Ein Anfangsverdacht der Tatbeteiligung, meinte der Zeuge, sei also durchaus plausibel gewesen, habe sich aber nicht erhärten lassen. Im Ministerium habe der Eindruck geherrscht: „Wir haben ein schlechtes Bauchgefühl, aber wie kriegen keinen Knopf an ihn. Wir können es nicht nachweisen, und wir müssen es nachweisen, wenn wir ihn in Untersuchungshaft halten wollen.“

In dieser Lage habe sich seine Vorgesetzte, Staatssekretärin Haber, „offensiv“ und erfolgreich für die Abschiebung stark gemacht.

Emily Haber: Islamistische Gesinnung stand außer Frage

Die damalige Staatssekretärin im Bundesinnenministerin verteidigte im weiteren Verlauf der Sitzung als Zeugin vor dem Ausschuss die Entscheidung, knapp sechs Wochen nach dem Anschlag auf den Weihnachtsmarkt an der Berliner Gedächtniskirche einen engen Vertrauten des Attentäters  Anis Amri abzuschieben.

„Für uns war der ausländerrechtliche Umgang mit dem Fall Amri eine dramatische Warnung, wie dringlich die Durchsetzung der Ausreisepflicht bei Gefährdern ist“, sagte Emily Haber. Die islamistische Gesinnung des Tunesiers Bilel ben Ammar habe außer Frage gestanden.

Haftprüfungstermin im Januar 2017

Ben Ammar saß im Januar 2017 hinter Gittern, weil das Amtsgericht Tiergarten einen Haftbefehl wegen mittelbarer Falschbeurkundung und Leistungserschleichung ausgestellt hatte.

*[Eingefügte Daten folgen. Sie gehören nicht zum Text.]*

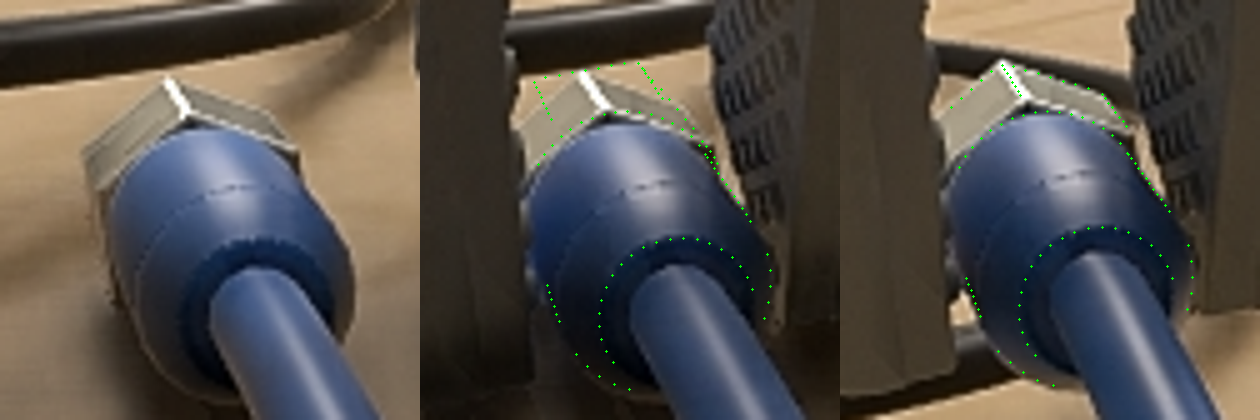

Angesichts der Geringfügigkeit dieser Delikte sei aber absehbar gewesen, dass sich die Untersuchungshaft nicht werde aufrechterhalten lassen.

Bei einem Haftprüfungstermin am 23. Januar 2017 habe sich das Gericht lediglich eine Verlängerung bis zum 3. Februar abringen lassen. „Wir wollten alles in unserer Macht Stehende tun, um zu verhindern, dass Ben Ammar in Deutschland wieder auf freien Fuß kommt“, betonte Haber, die seit dem Sommer 2018 als Botschafterin in Washington amtiert.

„Vollziehbar ausreisepflichtig“

In Zusammenwirken mit dem ausländerrechtlich zuständigen Freistaat Sachsen habe das Innenministerium daher seit der ersten Januarhälfte die Abschiebung vorbereitet. Am 5. Januar sei ben Ammars Asylantrag abgelehnt worden, seit dem 14. Januar sei er vollziehbar ausreisepflichtig gewesen.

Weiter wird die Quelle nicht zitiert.